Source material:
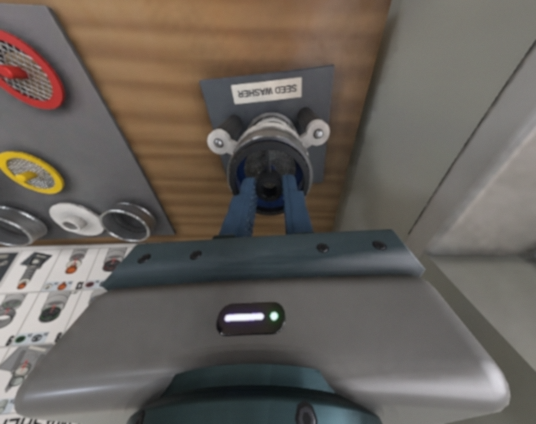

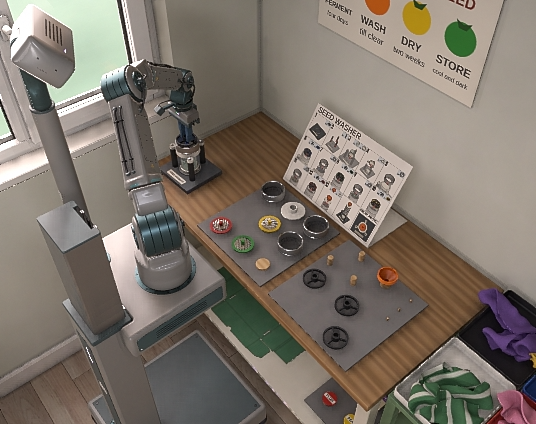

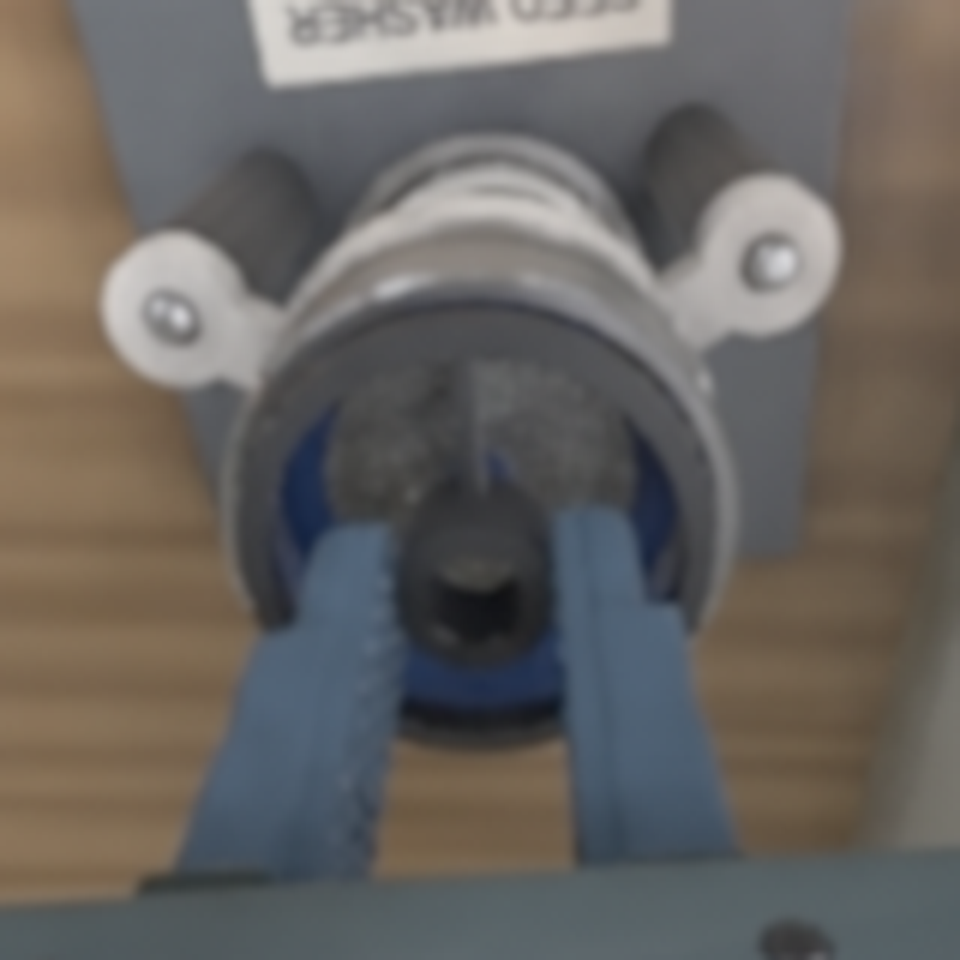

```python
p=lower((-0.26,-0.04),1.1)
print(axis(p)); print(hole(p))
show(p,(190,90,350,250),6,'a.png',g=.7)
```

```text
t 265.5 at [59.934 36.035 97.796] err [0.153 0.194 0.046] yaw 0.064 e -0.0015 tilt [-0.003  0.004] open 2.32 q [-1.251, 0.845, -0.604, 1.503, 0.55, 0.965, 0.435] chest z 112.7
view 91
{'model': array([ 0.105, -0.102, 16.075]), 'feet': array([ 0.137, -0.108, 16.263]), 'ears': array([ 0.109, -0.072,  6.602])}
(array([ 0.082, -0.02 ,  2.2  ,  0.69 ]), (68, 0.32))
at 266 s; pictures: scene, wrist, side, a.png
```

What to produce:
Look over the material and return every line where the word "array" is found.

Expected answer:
{'model': array([ 0.105, -0.102, 16.075]), 'feet': array([ 0.137, -0.108, 16.263]), 'ears': array([ 0.109, -0.072,  6.602])}
(array([ 0.082, -0.02 ,  2.2  ,  0.69 ]), (68, 0.32))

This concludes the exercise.